Jabodetabek, kawasan yang dikenal padat penduduk dan urban, kembali dilanda banjir parah pada awal Maret 2025. Rentetan kejadian ini dimulai pada Minggu (2/3/2025) ketika kawasan Puncak, Cisarua, Kabupaten Bogor, terendam, kemudian meluas hingga ke Jakarta dan merendam area sepanjang aliran Kali Ciliwung. Dalam hitungan hari, banjir pun menyapu permukiman di Kota dan Kabupaten Bekasi, serta mengganggu aktivitas masyarakat, termasuk merendam jalan protokol, pusat perbelanjaan, hingga rumah sakit.
Banjir kali ini dikategorikan lebih parah dibandingkan dengan kejadian serupa yang terjadi pada tahun 2020. Menurut data terbaru, tingkat keparahan banjir diukur dari ketinggian dan sebaran air yang menyerang area permukiman, yang juga berdampak pada kerugian material yang signifikan. Dalam konteks ini, Wakil Menteri Pekerjaan Umum, Diana Kusumastuti, menjelaskan bahwa penyebab utama banjir bukanlah dari faktor teknologi, seperti tanggul jebol atau kesalahan manusia, melainkan dari curah hujan yang ekstrem yang meningkatkan debit air di sungai-sungai, termasuk Kali Ciliwung.
Banjir Jabodetabek bukanlah masalah baru. Berikut adalah beberapa faktor yang berkontribusi terhadap meningkatnya intensitas kejadian banjir:
Curah Hujan Tinggi: Hujan lebat yang terjadi dalam waktu singkat menjadi pemicu utama. Menurut pemantauan cuaca, Jabodetabek diprediksi masih akan mengalami hujan dengan intensitas tinggi dalam beberapa hari ke depan.

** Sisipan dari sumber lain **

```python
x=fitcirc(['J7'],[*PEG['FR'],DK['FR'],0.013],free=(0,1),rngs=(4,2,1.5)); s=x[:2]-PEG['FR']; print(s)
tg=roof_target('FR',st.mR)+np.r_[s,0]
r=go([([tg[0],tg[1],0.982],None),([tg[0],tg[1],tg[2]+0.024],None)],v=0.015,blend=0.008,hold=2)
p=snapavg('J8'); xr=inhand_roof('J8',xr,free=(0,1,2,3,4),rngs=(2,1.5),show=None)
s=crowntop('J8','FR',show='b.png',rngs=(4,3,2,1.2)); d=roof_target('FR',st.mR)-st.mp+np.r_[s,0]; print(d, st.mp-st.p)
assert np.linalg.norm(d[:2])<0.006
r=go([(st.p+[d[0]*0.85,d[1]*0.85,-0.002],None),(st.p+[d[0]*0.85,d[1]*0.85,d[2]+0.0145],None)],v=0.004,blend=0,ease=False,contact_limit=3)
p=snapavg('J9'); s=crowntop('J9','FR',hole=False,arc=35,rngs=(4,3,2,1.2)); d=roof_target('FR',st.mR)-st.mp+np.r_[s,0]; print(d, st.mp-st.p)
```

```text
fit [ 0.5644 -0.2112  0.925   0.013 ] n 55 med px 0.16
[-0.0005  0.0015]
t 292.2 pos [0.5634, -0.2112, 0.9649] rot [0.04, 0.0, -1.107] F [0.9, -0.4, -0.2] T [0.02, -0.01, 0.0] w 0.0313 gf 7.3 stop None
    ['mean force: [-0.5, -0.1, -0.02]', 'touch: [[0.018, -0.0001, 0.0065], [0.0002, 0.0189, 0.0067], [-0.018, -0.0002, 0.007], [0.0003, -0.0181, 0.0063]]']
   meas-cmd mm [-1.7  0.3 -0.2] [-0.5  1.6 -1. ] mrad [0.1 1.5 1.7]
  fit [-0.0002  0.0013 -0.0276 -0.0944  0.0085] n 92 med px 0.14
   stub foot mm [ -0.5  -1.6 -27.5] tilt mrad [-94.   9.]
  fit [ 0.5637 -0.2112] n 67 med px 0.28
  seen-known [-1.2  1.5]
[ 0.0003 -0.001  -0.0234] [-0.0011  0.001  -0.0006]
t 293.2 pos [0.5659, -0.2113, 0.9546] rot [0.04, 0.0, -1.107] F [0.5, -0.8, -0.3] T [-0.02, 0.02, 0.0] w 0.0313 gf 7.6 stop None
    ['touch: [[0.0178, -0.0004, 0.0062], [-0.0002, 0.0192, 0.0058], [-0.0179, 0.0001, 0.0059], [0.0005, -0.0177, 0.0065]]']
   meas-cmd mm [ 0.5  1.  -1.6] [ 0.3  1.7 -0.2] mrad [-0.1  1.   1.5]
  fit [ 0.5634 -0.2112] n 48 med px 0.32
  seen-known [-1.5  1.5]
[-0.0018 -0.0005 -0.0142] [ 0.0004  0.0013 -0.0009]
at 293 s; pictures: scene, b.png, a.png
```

Normalisasi Sungai yang Terhambat: Para ahli menggarisbawahi pentingnya normalisasi Kali Ciliwung. Wakil Gubernur DKI Jakarta sebelumnya juga menekankan bahwa pekerjaan ini harus segera diselesaikan untuk mengantisipasi dampak banjir yang lebih serius.
Perubahan Lingkungan: Urbanisasi yang cepat dan pemanfaatan lahan yang tidak berkelanjutan menyebabkan berkurangnya daya serap tanah. Hal ini turut memperparah kondisi saat hujan deras mengguyur.
- Kurangnya Kesadaran Masyarakat: Masyarakat sering kali kurang teredukasi tentang pentingnya menjaga lingkungan, termasuk kebersihan sungai, yang dapat mempengaruhi aliran air dan berkontribusi terhadap banjir.
Sehubungan dengan situasi kritis ini, Badan Nasional Penanggulangan Bencana (BNPB) berinisiatif untuk melakukan Operasi Modifikasi Cuaca (OMC) di wilayah Jabodetabek mulai Selasa (4/3/2025) sebagai upaya mitigasi. Langkah ini diharapkan dapat membantu menanggulangi potensi banjir yang lebih dahsyat di masa mendatang.
Namun, meski berbagai upaya telah dilakukan, pertanyaan besar tetap mengemuka: Mengapa bencana serupa terus berulang, bahkan semakin parah? Seharusnya, dengan pengalaman dari kejadian-kejadian sebelumnya, otoritas terkait mampu merencanakan dan mengantisipasi bencana banjir. Melalui pendekatan yang lebih proaktif, antisipasi terhadap cuaca ekstrem—yang merupakan fenomena alam yang dapat diprediksi—seharusnya dapat dilakukan dengan lebih baik.
Media juga ikut berperan dalam memberikan informasi terkini kepada masyarakat. Dalam program "Morning News" yang disiarkan oleh Radio MNC Trijaya dan portal berita Podme, pembahasan tentang banjir Jabodetabek yang makin parah menjadi fokus utama. Warga diimbau untuk mengikuti perkembangan situasi dan berpartisipasi dalam diskusi mengenai langkah-langkah yang bisa diambil untuk mengurangi dampak dari bencana ini.
Adaptasi dan mitigasi terhadap bencana banjir di Jabodetabek memang tidak bisa dianggap remeh. Kesadaran, inovasi, serta kolaborasi semua pihak—baik pemerintah, masyarakat, maupun media—sangat diperlukan untuk menanggulangi permasalahan yang berulang ini. Dengan pendekatan holistik yang tepat, diharapkan Jabodetabek dapat lebih siap menghadapi tantangan cuaca yang ekstrem di masa depan.